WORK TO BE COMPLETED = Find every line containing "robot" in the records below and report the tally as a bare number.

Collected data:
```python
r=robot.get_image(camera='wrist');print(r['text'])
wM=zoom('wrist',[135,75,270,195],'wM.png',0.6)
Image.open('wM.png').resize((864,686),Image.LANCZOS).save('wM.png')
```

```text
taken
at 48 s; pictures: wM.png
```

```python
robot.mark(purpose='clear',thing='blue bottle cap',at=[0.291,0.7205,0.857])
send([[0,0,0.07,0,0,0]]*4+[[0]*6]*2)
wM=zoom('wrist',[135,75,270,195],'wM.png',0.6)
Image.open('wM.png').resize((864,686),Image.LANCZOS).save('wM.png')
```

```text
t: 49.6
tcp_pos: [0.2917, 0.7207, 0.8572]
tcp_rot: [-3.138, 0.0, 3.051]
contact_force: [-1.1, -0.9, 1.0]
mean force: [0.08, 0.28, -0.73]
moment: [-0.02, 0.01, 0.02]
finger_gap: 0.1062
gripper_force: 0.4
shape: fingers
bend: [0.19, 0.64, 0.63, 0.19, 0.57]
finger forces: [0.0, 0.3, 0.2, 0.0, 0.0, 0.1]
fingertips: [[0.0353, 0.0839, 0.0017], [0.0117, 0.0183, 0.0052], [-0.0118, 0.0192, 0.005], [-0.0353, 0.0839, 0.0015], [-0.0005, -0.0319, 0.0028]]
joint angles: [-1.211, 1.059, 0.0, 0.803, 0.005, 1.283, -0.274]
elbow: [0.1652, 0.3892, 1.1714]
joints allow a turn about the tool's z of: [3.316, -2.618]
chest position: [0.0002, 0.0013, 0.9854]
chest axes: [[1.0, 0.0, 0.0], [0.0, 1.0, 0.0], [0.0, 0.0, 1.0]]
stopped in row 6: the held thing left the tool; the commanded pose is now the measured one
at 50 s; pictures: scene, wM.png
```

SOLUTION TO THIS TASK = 2